BOJONEGORO, SUARABANGSA.co.id – Komisi C Dewan Perwakilan Rakyat Daerah (DPRD) Kabupaten Bojonegoro menggelar rapat dengar pendapat (RDP) bersama Dinas Kepemudaan dan Olahraga (Dinpora) setempat pada Rabu (10/6/2026). Bojonegoro provinsi Jawa timur.
Rapat ini mengagendakan evaluasi pelaksanaan program kerja, serapan anggaran, serta capaian Pendapatan Asli Daerah (PAD) Tahun Anggaran 2026.
Dalam forum tersebut, Komisi C memberikan apresiasi tinggi terhadap performa Dinpora Bojonegoro. Instansi ini dinilai tetap produktif dan mampu melampaui target pendapatan daerah, meskipun pemerintah daerah sedang menerapkan kebijakan efisiensi anggaran yang ketat.
Ketua Komisi C DPRD Bojonegoro, Ahmad Supriyanto, secara terbuka memuji realisasi PAD Dinpora yang melesat melebihi target yang dibebankan Pemerintah Kabupaten (Pemkab) Bojonegoro.

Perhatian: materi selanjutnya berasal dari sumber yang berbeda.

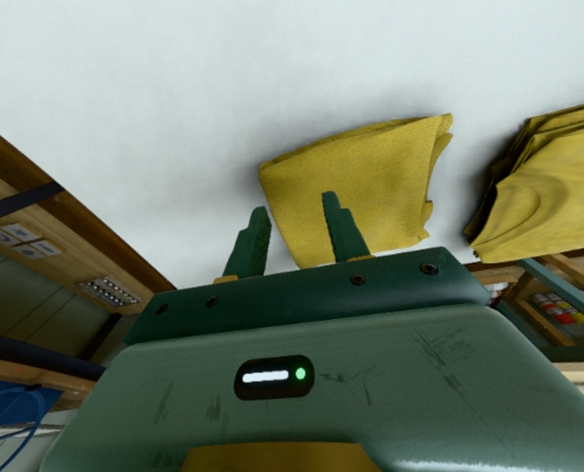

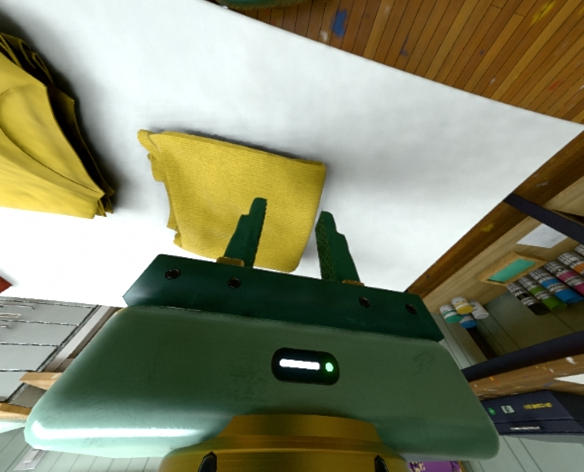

“Meskipun berada di tengah kebijakan efisiensi, kinerja Dinpora sudah bisa melampaui target. Oleh karena itu, saya mengapresiasi kinerja Dinpora Bojonegoro,” ujar Ahmad Supriyanto di sela-sela rapat.

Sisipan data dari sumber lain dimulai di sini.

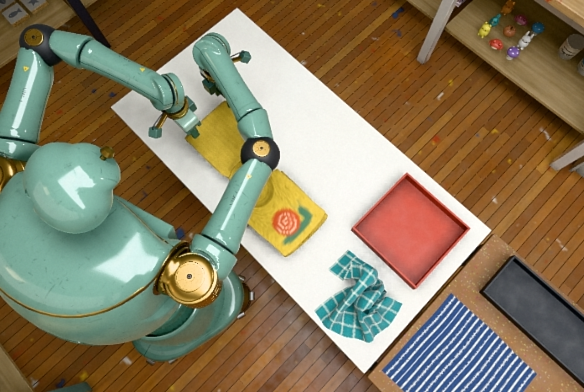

Berdasarkan data evaluasi per Juni 2026, capaian PAD yang dikelola Dinpora Bojonegoro mencatatkan angka signifikan. Dari target awal sebesar Rp230 juta, Dinpora berhasil membukukan realisasi pendapatan hingga kisaran Rp400 juta, atau setara dengan 181 persen.

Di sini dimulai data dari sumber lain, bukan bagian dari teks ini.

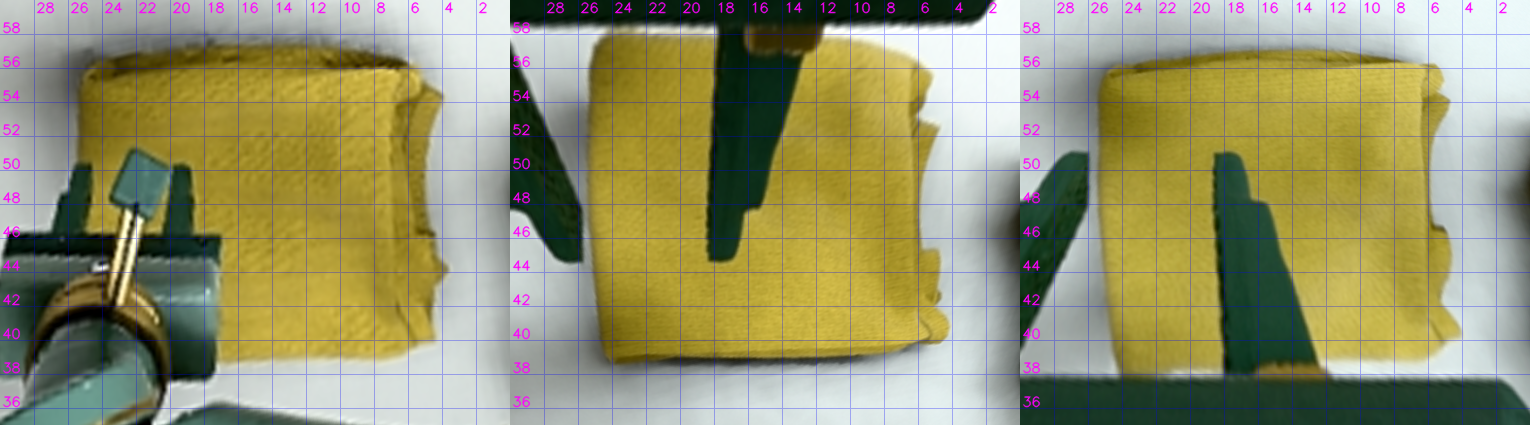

Secara terpisah, Kepala Dinpora Bojonegoro, Arief Nanang Sugianto, S.STP., MM., menjelaskan bahwa optimalisasi pendapatan tersebut bersumber dari retribusi pengelolaan sarana olahraga, seperti GOR Utama dan GOR Tambakrejo.
Kendati fokus mengejar pendapatan daerah, Arief memastikan pengelolaan aset tetap mengedepankan pelayanan publik secara seimbang.
Ia menegaskan komitmennya dalam menjalankan Peraturan Daerah (Perda) Nomor 8 Tahun 2025 tentang Pajak Daerah dan Retribusi Daerah, khususnya terkait Tata Cara Pelaksanaan Sewa Barang Milik Daerah (BMD).
Arief menjamin kebijakan komersialisasi GOR untuk mengejar target PAD tidak akan mengorbankan hak fasilitas olahraga bagi generasi muda dan pembinaan atlet usia dini di Bojonegoro.
“Sesuai amanat Perda Nomor 8/2025, mekanismenya kepala sekolah tinggal melayangkan surat permohonan resmi ke Dinpora. Mulai pukul 07.00 sampai 12.00 WIB, fasilitas GOR digratiskan untuk anak sekolah. Sementara untuk masyarakat umum baru dikenakan tarif berbayar,” tegas Arief.
Arief menambahkan, Pemkab Bojonegoro saat ini memiliki delapan GOR yang tersebar di beberapa wilayah guna memudahkan akses olahraga masyarakat.
Fasilitas tersebut meliputi:
GOR Kedungadem
GOR Tambakrejo
GOR Kedewan
GOR Kanor
GOR Sumberrejo
GOR Juara (khusus cabang olahraga panahan)
GOR Kota
GOR Utama (berlokasi di Desa Ngumpakdalem, Kecamatan Dander)
Selain delapan GOR tersebut, Pemkab Bojonegoro juga memiliki stadion yang dilengkapi dengan berbagai fasilitas olahraga penunjang lainnya.
Melalui regulasi yang ada, Dinpora menerapkan dualisme fungsi fasilitas, gratis tanpa pungutan biaya bagi pelajar pada jam sekolah (07.00–12.00 WIB) dengan syarat administratif resmi, serta pemberlakuan tarif retribusi bagi umum sebagai instrumen penopang surplus PAD daerah.